LONDON (Reuters) - Soft drink bottler Coca-Cola HBC (L:CCH) said on Thursday it was optimistic about the rest of the year, with conditions in some markets beginning to show improvement.
The European company, which bottles and sells Coca-Cola (N:KO) drinks in 28 countries, reported a 31 percent increase in core profits and a slight decline in first-half revenue.
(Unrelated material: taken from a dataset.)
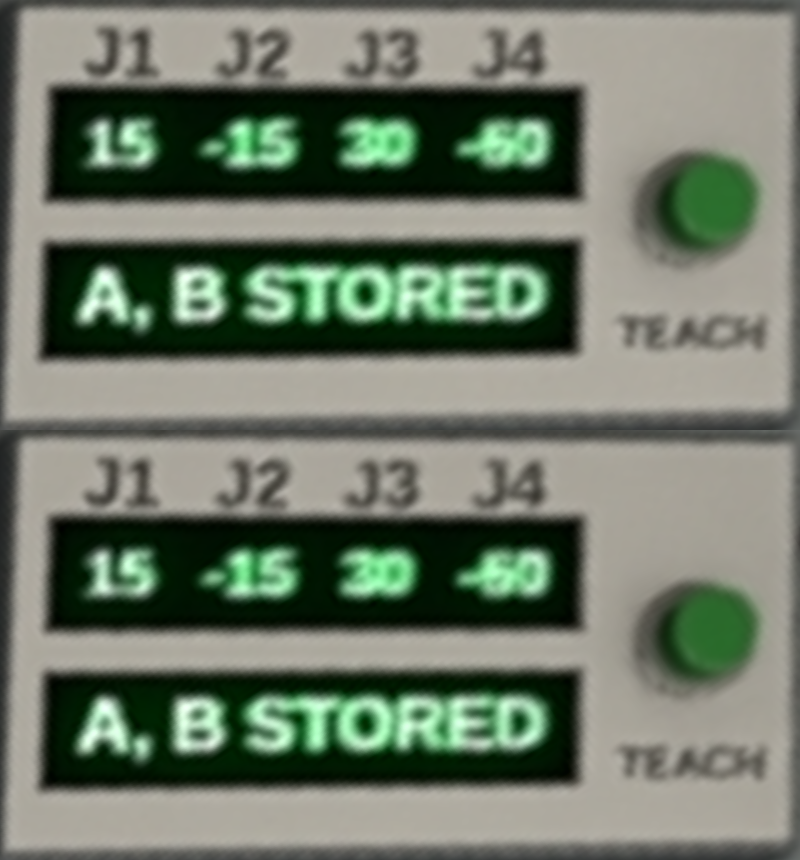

It said it was on track to deliver volume growth for the year.
Its shares rose 6.4 percent.
Bottlers like Coke HBC have been grappling with deflation, a slowdown in soft drink consumption due to economic weakness and a shift in consumer tastes.
Three other European bottlers of Coca-Cola drinks have just agreed to merge, hoping that greater scale and cost cutting will help to revitalise sluggish soft drink sales.
"Difficult conditions remain in many of our markets, particularly in Russia," Chief Executive Dimitris Lois said in a statement.
"Conditions are more favourable in eastern Europe and Nigeria, where we are confident of further growth. We have become more optimistic as the year has progressed and remain confident that 2015 will be a year of volume growth and progress on margins."
Coke HBC said revenue fell 1 percent to 3.15 billion euros in the six months ended July 3. Volume of product sold rose 3.8 percent but currency fluctuations, including the weak rouble, reduced sales by 4.6 percent.
Comparable earnings before interest and tax (EBIT) jumped 31 percent to 219 million euros.
The company expects cost-cutting measures to result in 44 million euros of savings in 2015 and 30 million euros of annualised savings from 2016 onwards.
The company started life in Greece in 1969 but has moved its headquarters to Switzerland and its stock listing to London. It is one of the companies in Europe with the biggest exposure to Greece, where banks had to close earlier in the year because of the country's debt crisis.
In the first half, Coke HBC derived 6 percent of its revenue from Greece, where volume continued to rise. It also derived 3 percent of non-current assets. It said cash and cash equivalents of 4.5 million euros were subject to capital controls as of July 3.
"We are continuously monitoring developments in Greece," the company said, noting that further hits to consumers' disposable income could hurt its operations there in the second half.